The training data for this project are available here: https://d396qusza40orc.cloudfront.net/predmachlearn/pml-training.csv
The test data are available here: https://d396qusza40orc.cloudfront.net/predmachlearn/pml-testing.csv
The data for this project come from this source: http://groupware.les.inf.puc-rio.br/har. If you use the document you create for this class for any purpose please cite them as they have been very generous in allowing their data to be used for this kind of assignment.

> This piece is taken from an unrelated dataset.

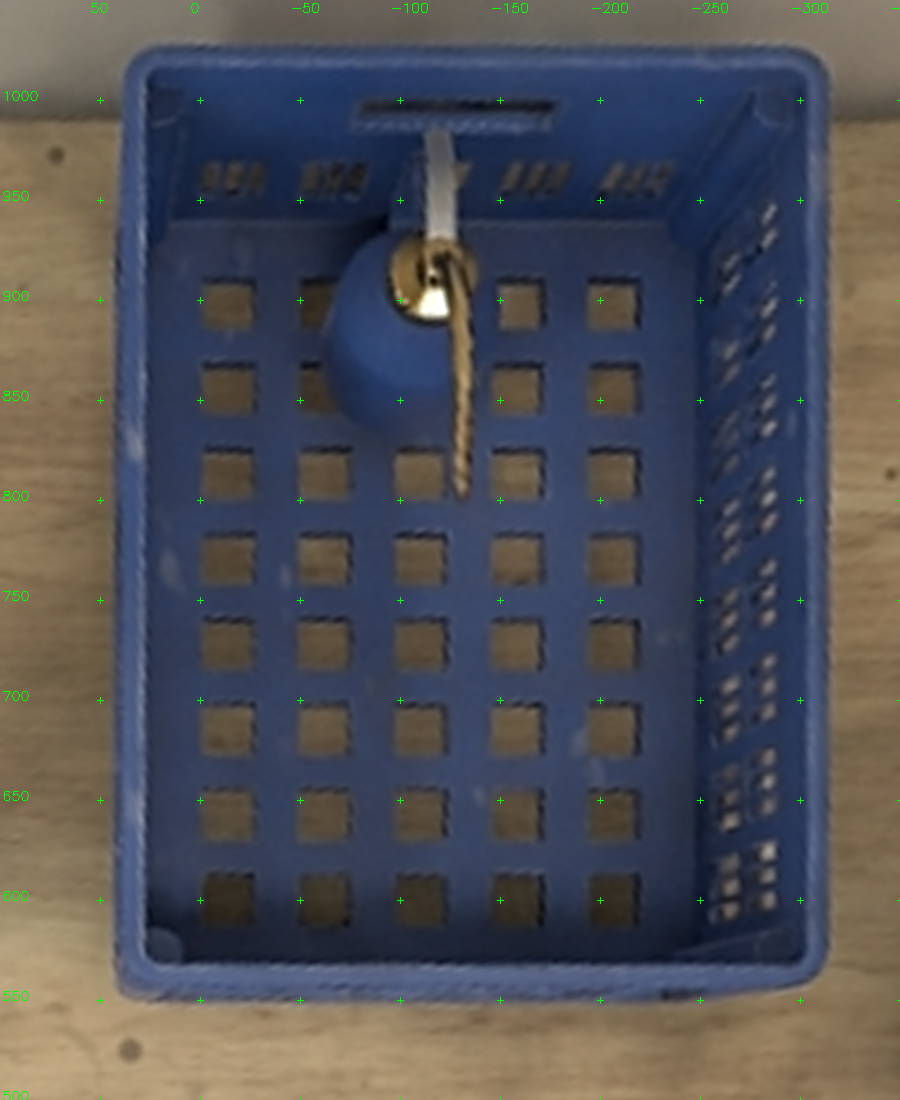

The goal of this project is to predict the manner in which they did the exercise. This is the “classe” variable in the training set. Any of the other variables can be used to predict with.
library(caret)
## Warning: package 'caret' was built under R version 3.1.2
## Loading required package: lattice
## Loading required package: ggplot2
library(rpart)
library(rpart.plot)
## Warning: package 'rpart.plot' was built under R version 3.1.2
library(RColorBrewer)
library(rattle)
## Warning: package 'rattle' was built under R version 3.1.2
## Rattle: A free graphical interface for data mining with R.

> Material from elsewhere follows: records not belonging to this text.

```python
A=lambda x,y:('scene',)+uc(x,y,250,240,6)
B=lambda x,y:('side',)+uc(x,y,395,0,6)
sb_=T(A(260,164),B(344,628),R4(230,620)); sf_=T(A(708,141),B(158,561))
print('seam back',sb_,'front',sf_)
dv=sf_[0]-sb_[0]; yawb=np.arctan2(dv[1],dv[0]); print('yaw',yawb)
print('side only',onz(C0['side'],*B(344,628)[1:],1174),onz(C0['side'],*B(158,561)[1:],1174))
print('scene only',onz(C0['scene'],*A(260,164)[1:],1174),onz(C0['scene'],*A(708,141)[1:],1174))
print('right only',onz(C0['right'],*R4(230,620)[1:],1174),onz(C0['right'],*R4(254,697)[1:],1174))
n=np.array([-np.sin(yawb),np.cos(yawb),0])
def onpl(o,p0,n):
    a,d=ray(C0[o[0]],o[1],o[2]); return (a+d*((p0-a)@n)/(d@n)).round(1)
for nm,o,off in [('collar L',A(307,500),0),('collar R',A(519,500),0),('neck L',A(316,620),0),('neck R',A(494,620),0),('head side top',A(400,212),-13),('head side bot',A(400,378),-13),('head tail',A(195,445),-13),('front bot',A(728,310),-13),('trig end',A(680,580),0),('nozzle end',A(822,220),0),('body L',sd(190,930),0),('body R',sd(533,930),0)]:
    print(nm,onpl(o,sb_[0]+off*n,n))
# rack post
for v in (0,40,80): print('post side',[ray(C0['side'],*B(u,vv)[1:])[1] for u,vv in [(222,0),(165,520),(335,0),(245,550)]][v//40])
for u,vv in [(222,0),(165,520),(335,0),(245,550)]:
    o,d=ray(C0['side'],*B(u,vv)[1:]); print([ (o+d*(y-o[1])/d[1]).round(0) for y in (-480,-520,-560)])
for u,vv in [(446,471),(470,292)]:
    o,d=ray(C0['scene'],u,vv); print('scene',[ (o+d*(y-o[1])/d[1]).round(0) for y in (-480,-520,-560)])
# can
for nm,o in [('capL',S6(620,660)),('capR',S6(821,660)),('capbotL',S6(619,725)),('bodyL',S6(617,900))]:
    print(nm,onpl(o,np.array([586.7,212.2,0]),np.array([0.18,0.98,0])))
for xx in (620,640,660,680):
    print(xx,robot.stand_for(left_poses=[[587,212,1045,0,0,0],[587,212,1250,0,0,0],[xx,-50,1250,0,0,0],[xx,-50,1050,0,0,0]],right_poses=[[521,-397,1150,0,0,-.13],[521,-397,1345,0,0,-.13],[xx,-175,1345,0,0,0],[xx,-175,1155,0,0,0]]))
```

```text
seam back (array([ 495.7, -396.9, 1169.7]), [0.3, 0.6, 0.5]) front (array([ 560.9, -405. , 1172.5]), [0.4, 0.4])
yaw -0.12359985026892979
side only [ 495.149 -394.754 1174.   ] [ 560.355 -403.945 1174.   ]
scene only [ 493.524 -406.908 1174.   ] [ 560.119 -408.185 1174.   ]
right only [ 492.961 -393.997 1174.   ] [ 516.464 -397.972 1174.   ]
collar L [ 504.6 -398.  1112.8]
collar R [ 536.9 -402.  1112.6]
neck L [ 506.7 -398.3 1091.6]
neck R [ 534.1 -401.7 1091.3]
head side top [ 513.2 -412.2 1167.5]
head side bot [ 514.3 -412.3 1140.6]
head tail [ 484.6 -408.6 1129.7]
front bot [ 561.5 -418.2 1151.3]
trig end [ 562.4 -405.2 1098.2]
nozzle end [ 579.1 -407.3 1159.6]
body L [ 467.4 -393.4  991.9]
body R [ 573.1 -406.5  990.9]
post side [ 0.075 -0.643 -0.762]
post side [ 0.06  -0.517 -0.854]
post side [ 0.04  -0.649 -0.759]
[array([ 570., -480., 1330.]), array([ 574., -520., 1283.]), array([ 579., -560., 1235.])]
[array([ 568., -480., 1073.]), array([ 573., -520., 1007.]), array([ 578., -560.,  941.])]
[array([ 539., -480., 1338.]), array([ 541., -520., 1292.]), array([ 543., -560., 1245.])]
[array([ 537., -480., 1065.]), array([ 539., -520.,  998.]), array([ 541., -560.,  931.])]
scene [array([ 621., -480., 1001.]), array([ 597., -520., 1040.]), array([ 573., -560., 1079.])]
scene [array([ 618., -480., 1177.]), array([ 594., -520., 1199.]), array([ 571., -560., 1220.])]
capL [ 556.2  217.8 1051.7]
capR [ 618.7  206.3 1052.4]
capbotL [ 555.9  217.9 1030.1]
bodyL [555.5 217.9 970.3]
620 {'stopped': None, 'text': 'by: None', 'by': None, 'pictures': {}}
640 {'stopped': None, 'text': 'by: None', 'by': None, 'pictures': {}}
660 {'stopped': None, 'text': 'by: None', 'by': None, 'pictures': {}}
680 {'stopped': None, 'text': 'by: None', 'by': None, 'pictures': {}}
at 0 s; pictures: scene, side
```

## Version 3.3.0 Copyright (c) 2006-2014 Togaware Pty Ltd.
## Type 'rattle()' to shake, rattle, and roll your data.
library(randomForest)
## Warning: package 'randomForest' was built under R version 3.1.2
## randomForest 4.6-10
## Type rfNews() to see new features/changes/bug fixes.
training<-read.csv("./trainingdata.csv")
testing<-read.csv("./testingdata.csv")
set.seed(111)
inTrain<-createDataPartition(training$classe, p=0.6, list=FALSE)
myTraining<-training[inTrain,]
myTesting<-training[-inTrain,]
Before cleaning the data, the dimensions of myTraining are:
dim(myTraining)
## [1] 11776 160
Step 1: Removing 1st 7 columns because they are specific to the participants and thus won’t be god candidates for the Prediction Model.
temp<-1:7
myTraining<-myTraining[,-temp]
dim(myTraining)
## [1] 11776 153
Step 2: Removing Variables with Near Zero Variance
nzvData<-nearZeroVar(myTraining, saveMetrics=TRUE)
myTraining<-myTraining[,!nzvData$nzv]
dim(myTraining)
## [1] 11776 99
Step 3: Removing variables which have more than 60% NA values
columnNumbersToRemove<-vector()
vectorIndex<-0
for(i in 1:ncol(myTraining)){
if((sum(is.na(myTraining[,i]))/nrow(myTraining))>=0.60){
vectorIndex<-vectorIndex+1
columnNumbersToRemove[vectorIndex]<-i
}
}
myTraining<-myTraining[,-columnNumbersToRemove]
dim(myTraining)
## [1] 11776 53
Step 4: Doing the same steps for datasets “myTesting” and “testing”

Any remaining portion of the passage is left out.